In a warning to New Zealand organisations holding sensitive data, a national survey from Unisys finds the majority of New Zealanders are equally concerned about both accidental breaches and malicious data theft.
The national study, part of the broader Unisys Security Index research program, surveyed 511 adults aged 18+ between 11–17 March, 2014 and was conducted by Consumer Link. The survey asked if respondents were more concerned about accidental data breaches or malicious and criminal attacks, depending on whether an organisation stored data in New Zealand or overseas.
The majority of respondents said they are equally concerned about both types of data breaches for both data stored in New Zealand (55 percent) or off-shore (63 percent).

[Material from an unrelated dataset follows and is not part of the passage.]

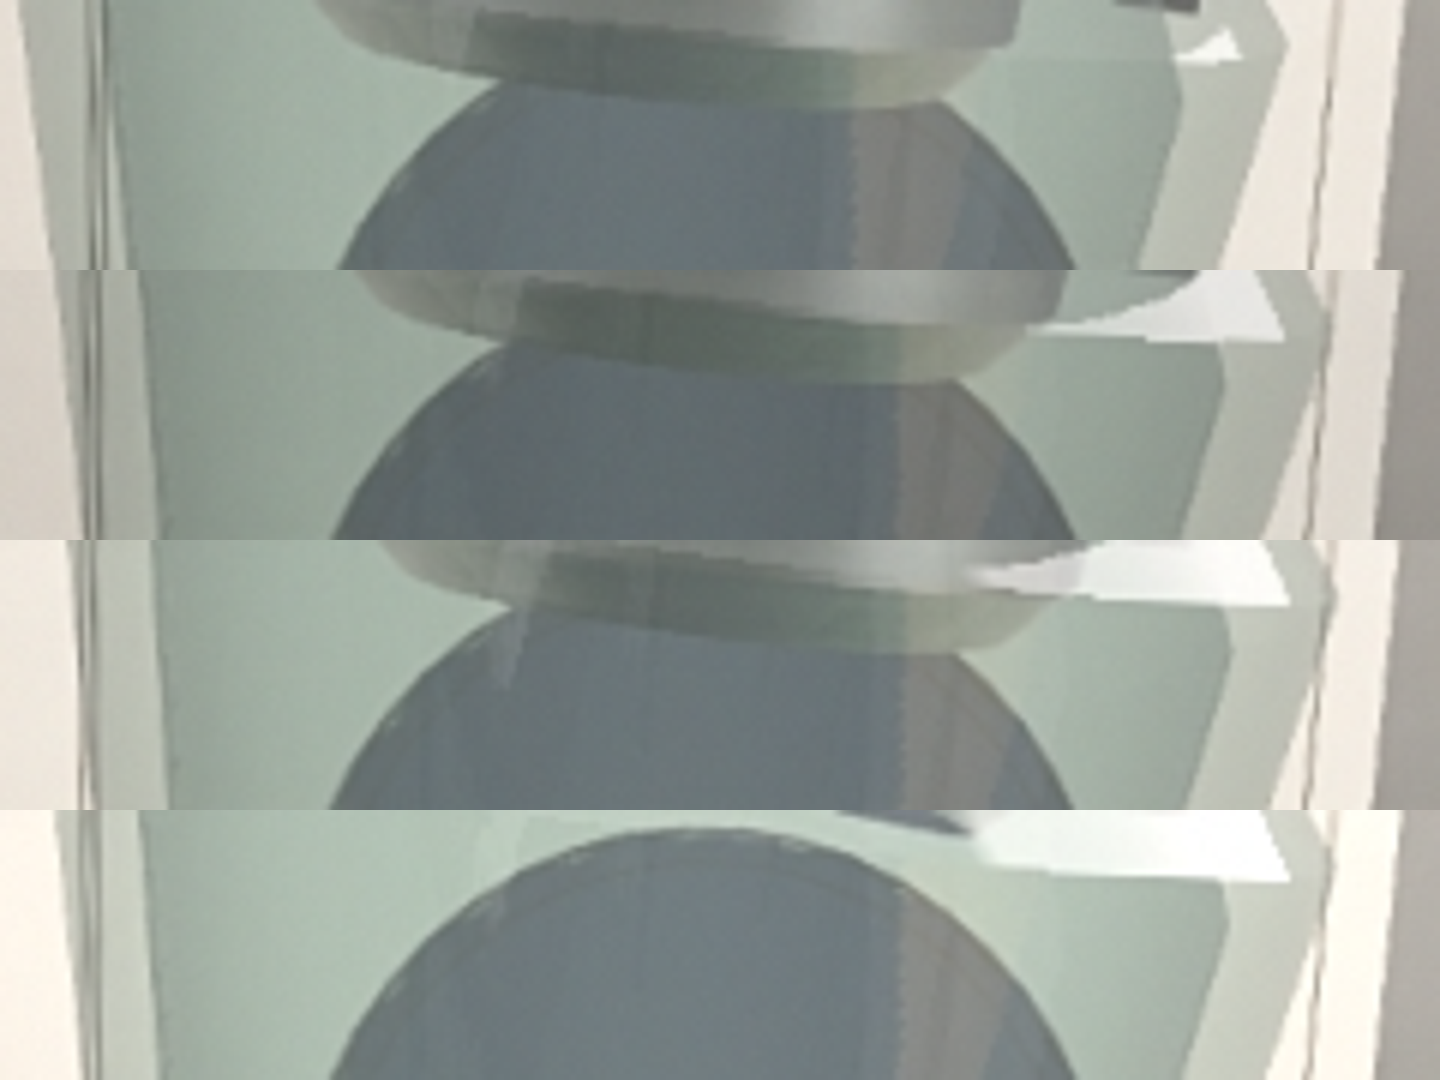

In addition, the Unisys Security Index found that the top two areas of security concern for New Zealanders, consistent since the study began in 2006, are related to data security: unauthorised access to personal information and other people obtaining/using credit card details, with 62 percent of New Zealanders extremely or very concerned about both issues.
“The results show that a majority of New Zealanders are concerned about both accidental and malicious/criminal data breaches – regardless of whether the data is stored in-country or overseas,” said Mr John Kendall, security program director for Unisys Asia Pacific. “Therefore organisations need to take a holistic approach to data security that goes beyond traditional perimeter security and addresses potential accidental and deliberate threats within the organisation. In effect, the internal environment must be treated as ‘hostile territory’, in the same way that we must guard against external attacks.”
New Zealanders who are concerned primarily about malicious or criminal data breaches believe the risk is essentially the same for data kept in New Zealand (12 percent concerned) as for data stored in another country (13 percent concerned).
“Surprisingly, New Zealanders who are primarily concerned about accidental data breaches believe the risk is greater for organisations that store data in New Zealand (11 percent concerned) than for organisations that store data overseas (5 percent concerned). This result likely reflects the several well-publicised data breaches in New Zealand over the last couple of years that have eroded the public’s confidence in the steps taken by some local organisations to protect their data,” Mr Kendall said.
“New Zealand organisations need to rebuild trust with the customers and citizens they deal with by building confidence that sensitive data is being adequately protected – not just from malicious attacks but also from human and computer error,” Mr Kendall said.